With “A Better Life,” Cole Kordus dramatizes a story that has lived in his family for generations—the coming of one of his ancestors to the United States from Poland. He sets this genuine, heartfelt piece in a 19th Century Polish village in the hour just before the rushed departure of Emilia Kuzminska. Cole took pains to make the play true to the place, character and mood of his ancestors’ experience.

The Legend of Peter Dromgoole” is the culminating creative response to a years-long investigation (and minor obsession) by writer Emily Jane MacKillop. The folklore around this would-be-martyr-to-love is a perennial source of intrigue and mystery on our campus. This draft represents Emily Jane’s valiant struggle to fend off cliched forms and to find a set-up of the play that arose authentically from her perspective on the confounding and contradictory historical record.

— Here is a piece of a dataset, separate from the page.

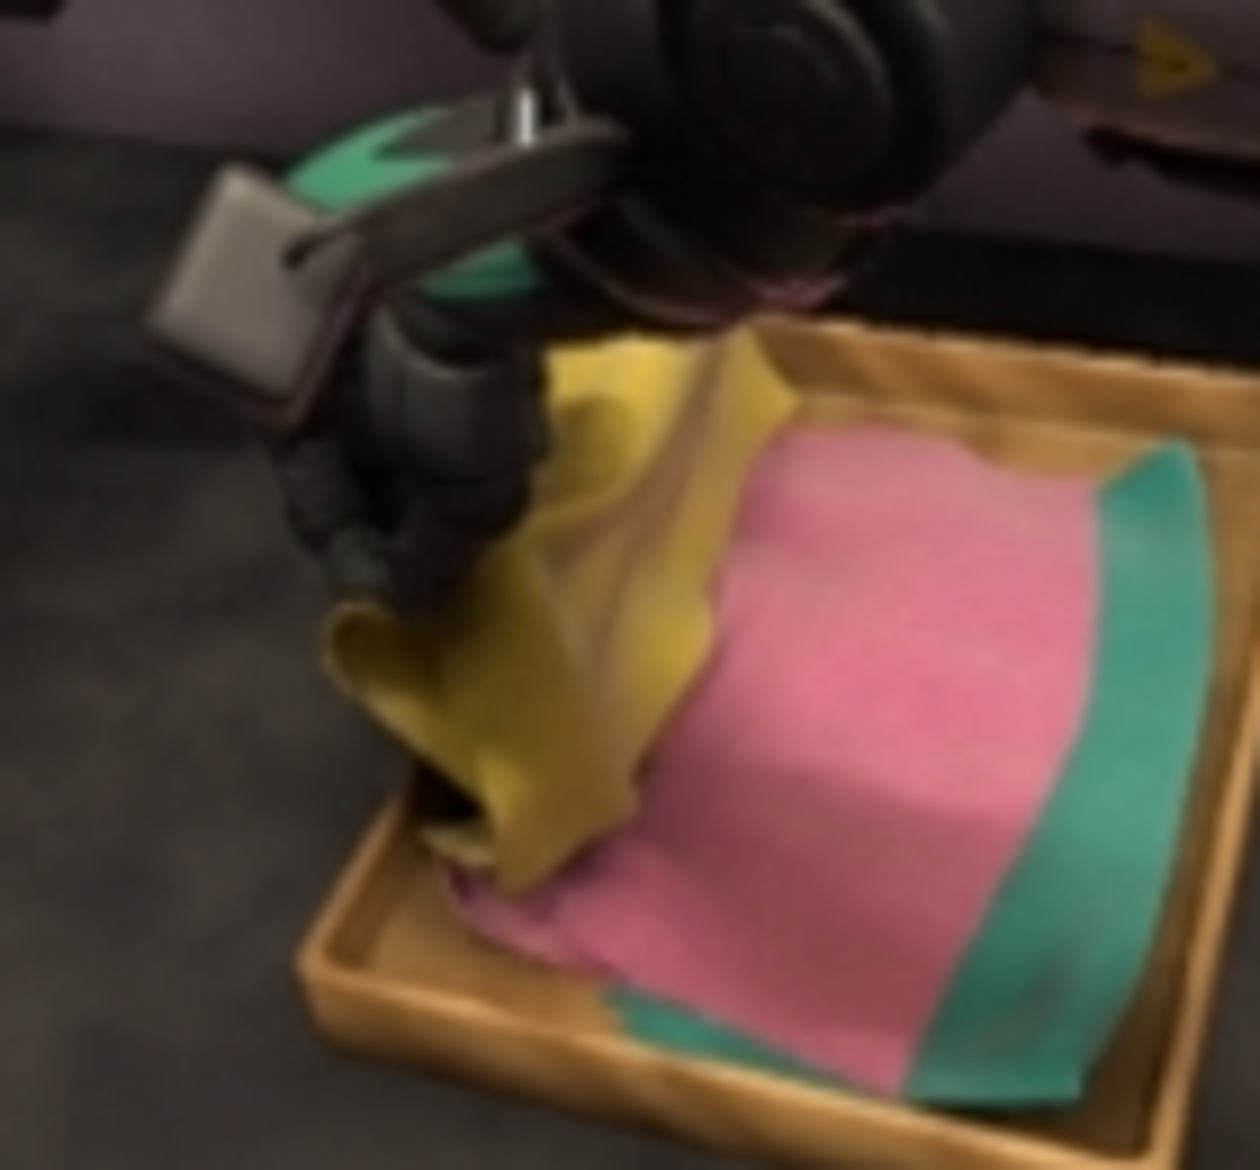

Sorcha de Faoite is a student at National University of Ireland, Galway and was the latest in a considerable line of Irish foreign exchange students to grace my playwriting classes. It was at a quintessential UNC student event where the memories associated with the play “Kiss Fell” were triggered. She was struck with an urgency to explore her involvement in youth basketball—both the camaraderie and the isolation so keenly felt by a young, developing person. To us in the class, the dialogue sparkled with its local expression and charm.

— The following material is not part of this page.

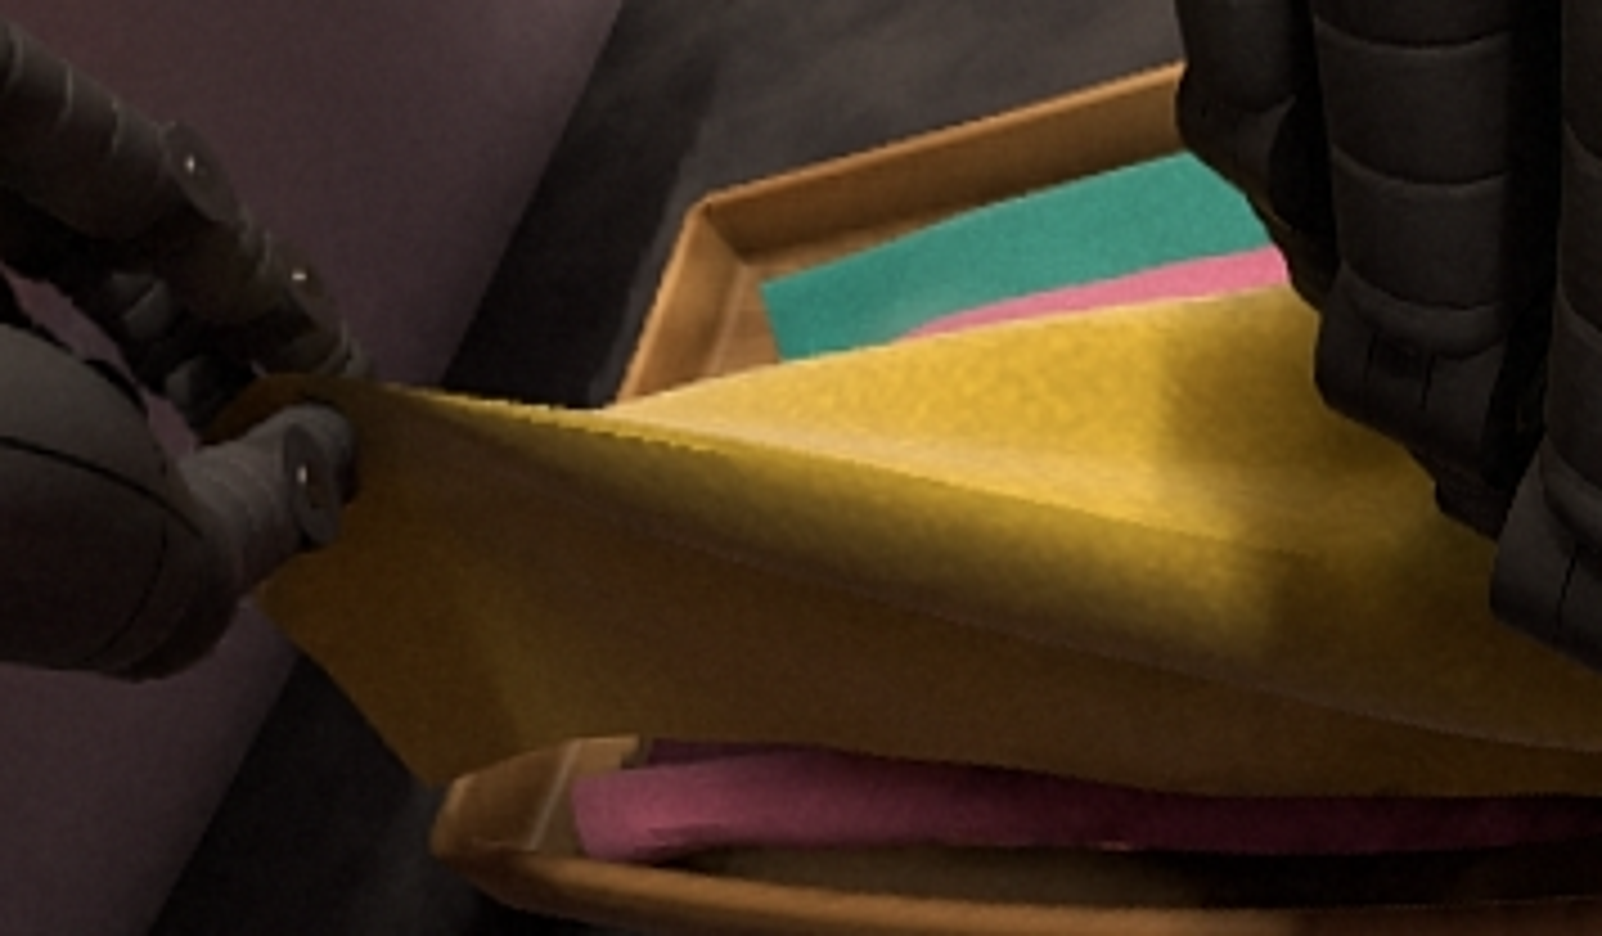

Ain’t That Just The Way” is a refreshing, funny and topical dip into the philosophies of a group of young men in the mountains of North Carolina. Sam Bible-Sullivan explores his generation’s dreams and realities, as these friends sit in nature, living out a ritual they have developed themselves, discussing the possibilities and best approaches to an uncertain future. As with “Kiss Fell,” we hear a particular dialect here that is partly about place and partly about time—namely, native Asheville millennials in 2020.